Te puede interesar:  Eli Pariser alerta de una «burbuja de uno» en la que la IA decidirá qué información recibe cada usuario

La complejidad aumenta cuando un publisher intenta publicar versiones diferentes de una misma información para varios países que comparten idioma. El mecanismo habitual para comunicar esas variantes a Google es hreflang, mediante el que se indican versiones destinadas a diferentes regiones. Google recomienda precisamente este sistema para informar de páginas equivalentes dirigidas a idiomas o territorios distintos.

Para los medios informativos existe, sin embargo, un problema adicional: las noticias se indexan tan rápidamente que el tiempo que Google necesita para reconocer correctamente todas las versiones regionales puede resultar demasiado largo.

Adams pone como ejemplo una noticia publicada primero para Reino Unido y posteriormente adaptada para Estados Unidos. Google puede indexar inmediatamente la primera versión antes de que exista la segunda. Cuando aparece posteriormente la edición estadounidense y ambas incorporan referencias hreflang, Google necesita volver a rastrear la primera URL para comprobar que las referencias son recíprocas.

En contenidos informativos, unas horas pueden determinar buena parte del rendimiento de una noticia en buscadores.

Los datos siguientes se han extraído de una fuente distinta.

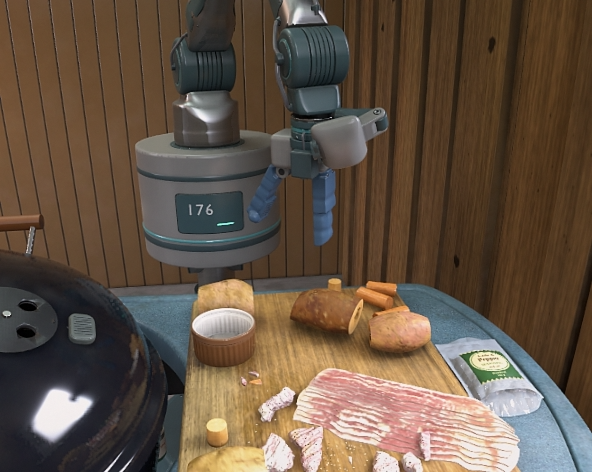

Por ello, el especialista considera que mantener varias versiones prácticamente idénticas de una misma información para distintos países puede introducir una complejidad técnica difícil de justificar. Una alternativa es mantener una única URL para contenidos compartidos, como hace The Guardian, y diferenciar las ediciones fundamentalmente mediante sus portadas y selección editorial.

La situación es diferente cuando existen idiomas distintos. Google señala que las versiones completamente traducidas no se consideran contenido duplicado siempre que también se haya traducido el contenido principal. El buscador identifica además el idioma fundamentalmente a partir del contenido visible de la página.

Te puede interesar:  Periodistas de investigación ante la IA: optimistas, críticos y sin miedo al futuro

Para proyectos que aspiran a mantener una presencia permanente en varios países, Adams defiende una solución más ambiciosa: utilizar dominios territoriales independientes —como .es, .fr o .it— y construir alrededor de cada uno una verdadera operación local.

La recomendación supone asumir que internacionalizar un medio es una decisión empresarial y editorial, y no simplemente una estrategia de distribución digital.

Ese modelo implica mayores costes tecnológicos y organizativos, pero permite desarrollar marca local, periodistas especializados en el mercado, fuentes propias, lenguaje adaptado y una propuesta editorial diseñada específicamente para cada audiencia. También evita parte de las dificultades que aparecen cuando diferentes países, idiomas y estructuras de URL conviven dentro de un único dominio.

La conclusión del análisis introduce además una variable relevante para los planes de crecimiento de los publishers. Traducir automáticamente una producción central puede ampliar el número potencial de páginas disponibles en otros idiomas, pero no equivale necesariamente a construir audiencia internacional. La ventaja competitiva continúa estando, en buena medida, en elementos difíciles de automatizar: conocimiento local, marca, agenda propia, fuentes y adaptación cultural.

Para Adams, el coste y la complejidad de este planteamiento no son anomalías que deban eliminarse, sino precisamente una consecuencia de competir realmente en otro mercado. La expansión internacional sostenible exige que un medio deje de comportarse como un visitante extranjero y empiece a operar como un medio del país al que quiere llegar.